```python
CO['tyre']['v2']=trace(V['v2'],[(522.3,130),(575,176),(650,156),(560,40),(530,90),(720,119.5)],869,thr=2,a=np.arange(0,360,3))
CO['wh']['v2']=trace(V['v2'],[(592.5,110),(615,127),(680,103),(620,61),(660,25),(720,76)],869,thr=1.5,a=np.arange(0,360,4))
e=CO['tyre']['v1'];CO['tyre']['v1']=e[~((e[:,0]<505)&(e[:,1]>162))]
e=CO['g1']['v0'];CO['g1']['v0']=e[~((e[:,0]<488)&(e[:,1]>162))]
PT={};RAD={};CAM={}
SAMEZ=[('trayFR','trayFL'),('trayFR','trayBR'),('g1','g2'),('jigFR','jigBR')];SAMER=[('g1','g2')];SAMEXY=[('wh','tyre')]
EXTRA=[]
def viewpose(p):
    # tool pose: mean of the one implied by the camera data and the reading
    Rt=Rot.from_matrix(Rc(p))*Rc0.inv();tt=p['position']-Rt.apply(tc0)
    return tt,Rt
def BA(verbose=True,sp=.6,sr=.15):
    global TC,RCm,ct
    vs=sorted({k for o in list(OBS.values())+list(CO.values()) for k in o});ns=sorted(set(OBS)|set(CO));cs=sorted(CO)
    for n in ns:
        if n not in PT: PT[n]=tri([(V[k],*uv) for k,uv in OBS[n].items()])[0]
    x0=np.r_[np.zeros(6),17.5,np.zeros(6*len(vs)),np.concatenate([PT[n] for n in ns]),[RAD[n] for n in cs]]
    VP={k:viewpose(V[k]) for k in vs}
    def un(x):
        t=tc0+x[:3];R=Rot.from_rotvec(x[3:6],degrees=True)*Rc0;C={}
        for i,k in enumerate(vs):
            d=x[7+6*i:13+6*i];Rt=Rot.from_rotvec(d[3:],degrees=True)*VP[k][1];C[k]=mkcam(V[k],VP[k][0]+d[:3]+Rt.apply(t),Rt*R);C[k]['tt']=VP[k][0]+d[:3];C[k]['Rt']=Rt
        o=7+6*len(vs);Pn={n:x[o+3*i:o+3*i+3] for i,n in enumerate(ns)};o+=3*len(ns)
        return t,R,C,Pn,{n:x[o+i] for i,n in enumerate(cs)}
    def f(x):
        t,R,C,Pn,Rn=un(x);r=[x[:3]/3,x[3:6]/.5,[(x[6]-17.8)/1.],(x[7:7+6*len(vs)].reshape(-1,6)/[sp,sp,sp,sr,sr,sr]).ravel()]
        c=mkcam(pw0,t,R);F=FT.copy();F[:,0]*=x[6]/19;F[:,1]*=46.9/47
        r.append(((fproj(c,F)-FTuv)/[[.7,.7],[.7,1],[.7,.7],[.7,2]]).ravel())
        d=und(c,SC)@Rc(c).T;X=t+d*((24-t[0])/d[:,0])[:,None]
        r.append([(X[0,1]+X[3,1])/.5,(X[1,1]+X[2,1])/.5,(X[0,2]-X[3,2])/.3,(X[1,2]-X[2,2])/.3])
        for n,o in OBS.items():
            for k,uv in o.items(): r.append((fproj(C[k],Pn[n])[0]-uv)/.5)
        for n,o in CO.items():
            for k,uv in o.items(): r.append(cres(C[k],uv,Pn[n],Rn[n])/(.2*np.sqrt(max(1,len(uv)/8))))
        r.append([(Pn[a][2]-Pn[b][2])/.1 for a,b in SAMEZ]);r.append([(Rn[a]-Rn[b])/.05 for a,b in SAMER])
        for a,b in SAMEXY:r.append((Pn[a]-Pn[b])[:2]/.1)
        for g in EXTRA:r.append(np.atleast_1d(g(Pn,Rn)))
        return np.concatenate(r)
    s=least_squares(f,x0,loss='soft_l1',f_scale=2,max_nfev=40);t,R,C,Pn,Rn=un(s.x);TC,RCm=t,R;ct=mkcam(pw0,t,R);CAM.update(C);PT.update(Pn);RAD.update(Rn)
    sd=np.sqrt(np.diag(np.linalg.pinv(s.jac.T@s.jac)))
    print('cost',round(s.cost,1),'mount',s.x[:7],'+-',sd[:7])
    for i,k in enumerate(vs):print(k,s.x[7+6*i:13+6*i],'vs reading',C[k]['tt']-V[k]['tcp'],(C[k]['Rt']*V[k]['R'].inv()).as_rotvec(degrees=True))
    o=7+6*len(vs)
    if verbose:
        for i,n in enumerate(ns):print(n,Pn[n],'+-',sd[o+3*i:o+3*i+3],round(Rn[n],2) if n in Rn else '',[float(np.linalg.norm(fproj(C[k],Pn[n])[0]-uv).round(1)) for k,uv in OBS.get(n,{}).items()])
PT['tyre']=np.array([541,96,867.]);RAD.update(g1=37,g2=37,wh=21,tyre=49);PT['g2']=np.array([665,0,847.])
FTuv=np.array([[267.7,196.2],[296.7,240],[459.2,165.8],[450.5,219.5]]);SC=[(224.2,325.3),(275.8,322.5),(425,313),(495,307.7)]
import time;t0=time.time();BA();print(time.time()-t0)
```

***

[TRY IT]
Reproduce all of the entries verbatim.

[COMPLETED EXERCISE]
```python
CO['tyre']['v2']=trace(V['v2'],[(522.3,130),(575,176),(650,156),(560,40),(530,90),(720,119.5)],869,thr=2,a=np.arange(0,360,3))
CO['wh']['v2']=trace(V['v2'],[(592.5,110),(615,127),(680,103),(620,61),(660,25),(720,76)],869,thr=1.5,a=np.arange(0,360,4))
e=CO['tyre']['v1'];CO['tyre']['v1']=e[~((e[:,0]<505)&(e[:,1]>162))]
e=CO['g1']['v0'];CO['g1']['v0']=e[~((e[:,0]<488)&(e[:,1]>162))]
PT={};RAD={};CAM={}
SAMEZ=[('trayFR','trayFL'),('trayFR','trayBR'),('g1','g2'),('jigFR','jigBR')];SAMER=[('g1','g2')];SAMEXY=[('wh','tyre')]
EXTRA=[]
def viewpose(p):
    # tool pose: mean of the one implied by the camera data and the reading
    Rt=Rot.from_matrix(Rc(p))*Rc0.inv();tt=p['position']-Rt.apply(tc0)
    return tt,Rt
def BA(verbose=True,sp=.6,sr=.15):
    global TC,RCm,ct
    vs=sorted({k for o in list(OBS.values())+list(CO.values()) for k in o});ns=sorted(set(OBS)|set(CO));cs=sorted(CO)
    for n in ns:
        if n not in PT: PT[n]=tri([(V[k],*uv) for k,uv in OBS[n].items()])[0]
    x0=np.r_[np.zeros(6),17.5,np.zeros(6*len(vs)),np.concatenate([PT[n] for n in ns]),[RAD[n] for n in cs]]
    VP={k:viewpose(V[k]) for k in vs}
    def un(x):
        t=tc0+x[:3];R=Rot.from_rotvec(x[3:6],degrees=True)*Rc0;C={}
        for i,k in enumerate(vs):
            d=x[7+6*i:13+6*i];Rt=Rot.from_rotvec(d[3:],degrees=True)*VP[k][1];C[k]=mkcam(V[k],VP[k][0]+d[:3]+Rt.apply(t),Rt*R);C[k]['tt']=VP[k][0]+d[:3];C[k]['Rt']=Rt
        o=7+6*len(vs);Pn={n:x[o+3*i:o+3*i+3] for i,n in enumerate(ns)};o+=3*len(ns)
        return t,R,C,Pn,{n:x[o+i] for i,n in enumerate(cs)}
    def f(x):
        t,R,C,Pn,Rn=un(x);r=[x[:3]/3,x[3:6]/.5,[(x[6]-17.8)/1.],(x[7:7+6*len(vs)].reshape(-1,6)/[sp,sp,sp,sr,sr,sr]).ravel()]
        c=mkcam(pw0,t,R);F=FT.copy();F[:,0]*=x[6]/19;F[:,1]*=46.9/47
        r.append(((fproj(c,F)-FTuv)/[[.7,.7],[.7,1],[.7,.7],[.7,2]]).ravel())
        d=und(c,SC)@Rc(c).T;X=t+d*((24-t[0])/d[:,0])[:,None]
        r.append([(X[0,1]+X[3,1])/.5,(X[1,1]+X[2,1])/.5,(X[0,2]-X[3,2])/.3,(X[1,2]-X[2,2])/.3])
        for n,o in OBS.items():
            for k,uv in o.items(): r.append((fproj(C[k],Pn[n])[0]-uv)/.5)
        for n,o in CO.items():
            for k,uv in o.items(): r.append(cres(C[k],uv,Pn[n],Rn[n])/(.2*np.sqrt(max(1,len(uv)/8))))
        r.append([(Pn[a][2]-Pn[b][2])/.1 for a,b in SAMEZ]);r.append([(Rn[a]-Rn[b])/.05 for a,b in SAMER])
        for a,b in SAMEXY:r.append((Pn[a]-Pn[b])[:2]/.1)
        for g in EXTRA:r.append(np.atleast_1d(g(Pn,Rn)))
        return np.concatenate(r)
    s=least_squares(f,x0,loss='soft_l1',f_scale=2,max_nfev=40);t,R,C,Pn,Rn=un(s.x);TC,RCm=t,R;ct=mkcam(pw0,t,R);CAM.update(C);PT.update(Pn);RAD.update(Rn)
    sd=np.sqrt(np.diag(np.linalg.pinv(s.jac.T@s.jac)))
    print('cost',round(s.cost,1),'mount',s.x[:7],'+-',sd[:7])
    for i,k in enumerate(vs):print(k,s.x[7+6*i:13+6*i],'vs reading',C[k]['tt']-V[k]['tcp'],(C[k]['Rt']*V[k]['R'].inv()).as_rotvec(degrees=True))
    o=7+6*len(vs)
    if verbose:
        for i,n in enumerate(ns):print(n,Pn[n],'+-',sd[o+3*i:o+3*i+3],round(Rn[n],2) if n in Rn else '',[float(np.linalg.norm(fproj(C[k],Pn[n])[0]-uv).round(1)) for k,uv in OBS.get(n,{}).items()])
PT['tyre']=np.array([541,96,867.]);RAD.update(g1=37,g2=37,wh=21,tyre=49);PT['g2']=np.array([665,0,847.])
FTuv=np.array([[267.7,196.2],[296.7,240],[459.2,165.8],[450.5,219.5]]);SC=[(224.2,325.3),(275.8,322.5),(425,313),(495,307.7)]
import time;t0=time.time();BA();print(time.time()-t0)
```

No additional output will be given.